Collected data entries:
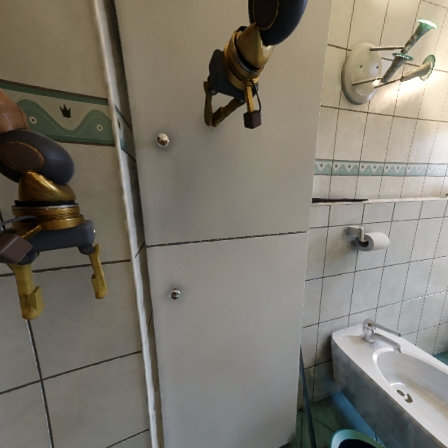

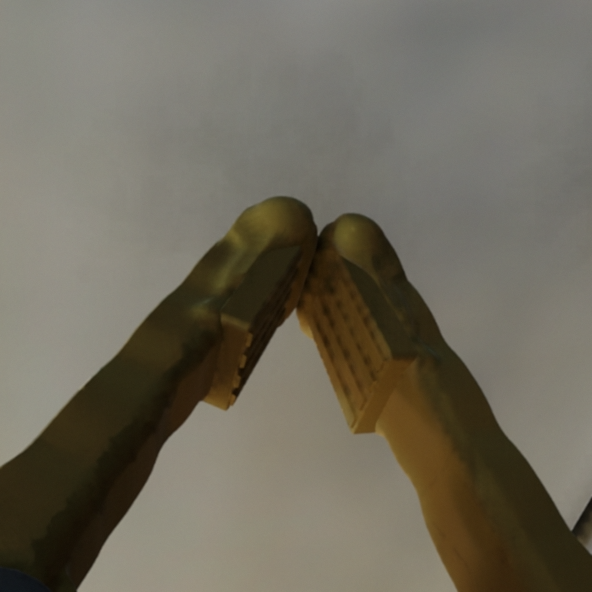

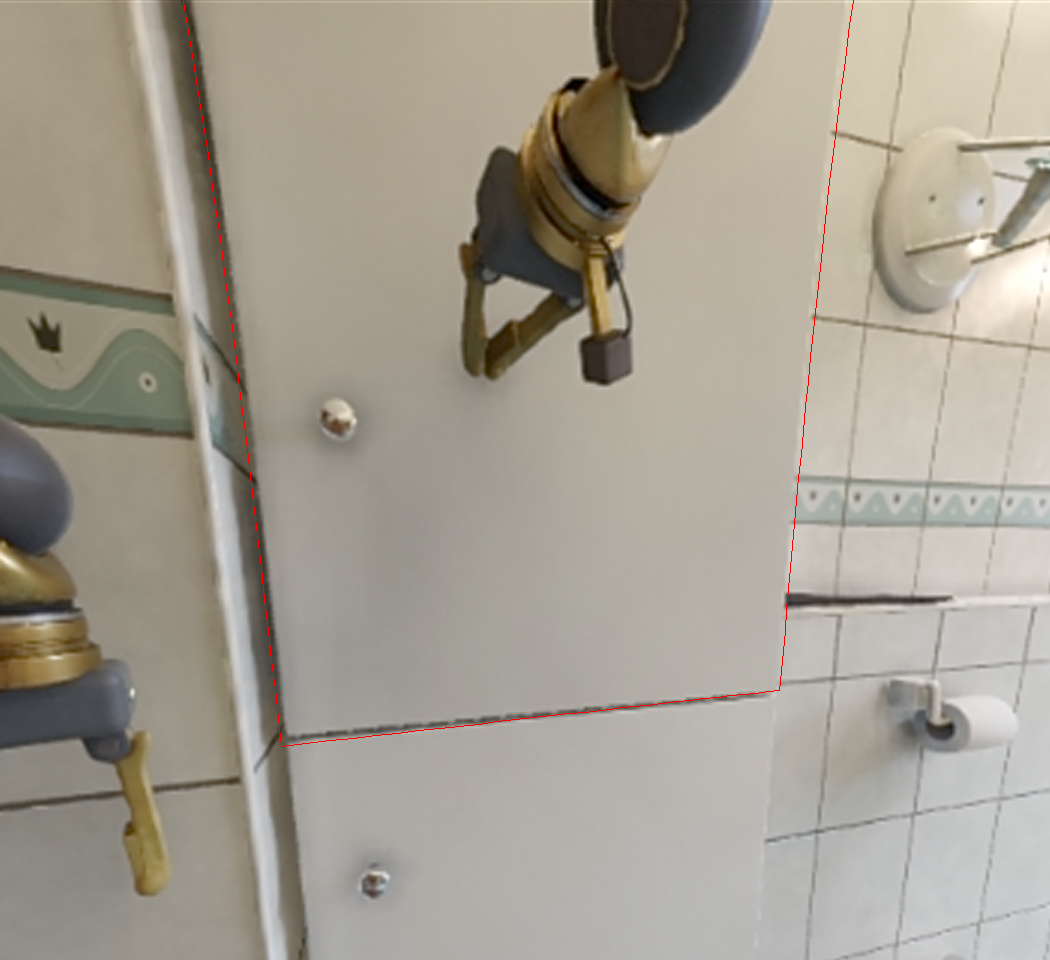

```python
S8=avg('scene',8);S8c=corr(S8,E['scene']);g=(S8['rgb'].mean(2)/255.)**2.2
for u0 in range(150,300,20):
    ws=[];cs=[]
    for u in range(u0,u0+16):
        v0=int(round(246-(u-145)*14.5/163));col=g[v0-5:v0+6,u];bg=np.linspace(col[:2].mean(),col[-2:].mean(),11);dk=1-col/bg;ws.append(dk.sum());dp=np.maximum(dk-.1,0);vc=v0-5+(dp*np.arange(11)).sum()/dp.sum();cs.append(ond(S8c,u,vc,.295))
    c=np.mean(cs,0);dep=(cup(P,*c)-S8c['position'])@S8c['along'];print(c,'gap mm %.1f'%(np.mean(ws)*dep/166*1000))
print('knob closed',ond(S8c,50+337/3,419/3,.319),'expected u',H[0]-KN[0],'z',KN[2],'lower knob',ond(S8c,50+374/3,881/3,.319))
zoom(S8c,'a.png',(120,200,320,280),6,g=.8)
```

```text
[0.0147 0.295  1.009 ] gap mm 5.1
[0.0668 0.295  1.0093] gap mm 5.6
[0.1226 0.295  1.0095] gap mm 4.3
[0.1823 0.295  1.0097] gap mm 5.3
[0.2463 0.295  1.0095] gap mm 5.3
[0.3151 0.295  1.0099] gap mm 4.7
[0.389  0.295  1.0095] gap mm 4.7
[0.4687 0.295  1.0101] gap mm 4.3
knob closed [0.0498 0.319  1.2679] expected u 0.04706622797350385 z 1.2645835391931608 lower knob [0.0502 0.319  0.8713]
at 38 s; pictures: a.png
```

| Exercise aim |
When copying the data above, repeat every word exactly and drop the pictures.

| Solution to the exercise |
```python
S8=avg('scene',8);S8c=corr(S8,E['scene']);g=(S8['rgb'].mean(2)/255.)**2.2
for u0 in range(150,300,20):
    ws=[];cs=[]
    for u in range(u0,u0+16):
        v0=int(round(246-(u-145)*14.5/163));col=g[v0-5:v0+6,u];bg=np.linspace(col[:2].mean(),col[-2:].mean(),11);dk=1-col/bg;ws.append(dk.sum());dp=np.maximum(dk-.1,0);vc=v0-5+(dp*np.arange(11)).sum()/dp.sum();cs.append(ond(S8c,u,vc,.295))
    c=np.mean(cs,0);dep=(cup(P,*c)-S8c['position'])@S8c['along'];print(c,'gap mm %.1f'%(np.mean(ws)*dep/166*1000))
print('knob closed',ond(S8c,50+337/3,419/3,.319),'expected u',H[0]-KN[0],'z',KN[2],'lower knob',ond(S8c,50+374/3,881/3,.319))
zoom(S8c,'a.png',(120,200,320,280),6,g=.8)
```

```text
[0.0147 0.295  1.009 ] gap mm 5.1
[0.0668 0.295  1.0093] gap mm 5.6
[0.1226 0.295  1.0095] gap mm 4.3
[0.1823 0.295  1.0097] gap mm 5.3
[0.2463 0.295  1.0095] gap mm 5.3
[0.3151 0.295  1.0099] gap mm 4.7
[0.389  0.295  1.0095] gap mm 4.7
[0.4687 0.295  1.0101] gap mm 4.3
knob closed [0.0498 0.319  1.2679] expected u 0.04706622797350385 z 1.2645835391931608 lower knob [0.0502 0.319  0.8713]
at 38 s; pictures: a.png
```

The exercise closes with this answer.